Por: Gustavo Páez Escobar

(Prólogo del libro Actualidad de las profecías bíblicas)

Laura Victoria reside en Méjico hace 48 años. Y allí pien­sa morir. «Estoy muy unida a México con vínculos indisolubles, pero mi corazón y mi mente están en Colombia», expresa en reciente reportaje que me ha concedido. En la mejor época de sus éxitos literarios —año de 1939— tuvo que cancelar sus giras internacionales, en las que los públicos latinoamericanos colmaban los teatros pa­ra aplaudir su vibrante poesía amorosa, y más tarde se vio pre­cisada a radicarse en el país azteca, que la acogió con alborozo, como dolorosa solución para proteger la patria potestad de sus hijos dentro del insuperable conflicto conyugal que, a cambio del amparo de sus afectos maternales, la hizo huir de Colombia.
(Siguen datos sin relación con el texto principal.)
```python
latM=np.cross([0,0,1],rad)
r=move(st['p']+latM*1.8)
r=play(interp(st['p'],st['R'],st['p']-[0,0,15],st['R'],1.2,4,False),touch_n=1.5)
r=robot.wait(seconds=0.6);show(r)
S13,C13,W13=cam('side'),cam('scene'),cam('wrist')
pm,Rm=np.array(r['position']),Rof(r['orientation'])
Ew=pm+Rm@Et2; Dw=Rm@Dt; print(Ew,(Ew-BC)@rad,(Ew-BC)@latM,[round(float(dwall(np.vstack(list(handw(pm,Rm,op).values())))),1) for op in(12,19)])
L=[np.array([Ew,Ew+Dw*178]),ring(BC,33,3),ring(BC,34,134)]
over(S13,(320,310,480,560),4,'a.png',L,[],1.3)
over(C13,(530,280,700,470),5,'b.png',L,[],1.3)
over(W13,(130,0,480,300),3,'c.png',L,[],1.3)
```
Por defender su sangre, Laura Victoria abandonó su patria. Sacrificio inmenso, que mide el corazón de la madre. A su hijo Mario le manifiesta:

¡Pobre hijo mío, que heredaste mi alma

soñadora, romántica y enferma;

tú ignoras que con lágrimas de sangre

abonan sus jardines los poetas…!

Y a su hija Beatriz —con el tiempo la célebre Alicia Caro del cine mexicano— le escribe en 1935 desde un hospital de Nueva York, cuando la lucha matrimonial era implacable:

… Yo gritaré a lo lejos

que te adoré como ninguna madre

haya querido su pedazo de entraña,

así como aman las tigresas

al cachorro indefenso,

con alma, con dolor, con ambiciones…

Laura Victoria sufre dolor de patria desde hace 48 años. Ausencia pronunciada que hace de ella una heroína del des­tierro. Sueña, en sus anchas soledades dentro de su silencioso apartamento de la avenida Coyoacán, con Colombia, sus paisajes, sus climas, sus ríos, sus regiones, sus costumbres y su gente, como el amante se deleita y padece con el recuerdo del ser distante. Su Canto a Colombia tiene acento estre­mecido:

Lejos de ti no saben

el pan ni la alegría;

no hay aliento tan puro

como el de tus montañas,

ni abrazo más inmenso

que el de tus cordilleras...

Pero ahora está de regreso. Volverá por breve temporada si no se interponen nuevos inconvenientes, como viene suce­diendo en los tres últimos años. Todos los preparativos para su encuentro han quedado destrozados, y ya nos resignamos a recibirla sólo en los pliegos de la correspondencia. Sus cartas son prometedoras, pulsadas además con firme y her­mosa caligrafía, como si en cada línea y en cada rasgo impri­miera una afirmación vital, un signo de vuelo. La amiga lejana, que siempre viaja y nunca llega —caminante pertinaz en otras épocas—, sin embargo ha permanecido con nosotros. Su poe­sía y sus emociones recorren las llanuras y las cumbres colom­bianas como una golondrina vibrátil.

Acaso muchos de las nuevas generaciones no conozcan, en la era actual de rapidez y poca profundidad, la grandeza poética de esta cantora del amor, la añoranza y la angustia; habrá que perdonarlos, porque el mundo se volvió superficial y ajeno entre la frivolidad y la deshumanización que marcan los tiempos modernos.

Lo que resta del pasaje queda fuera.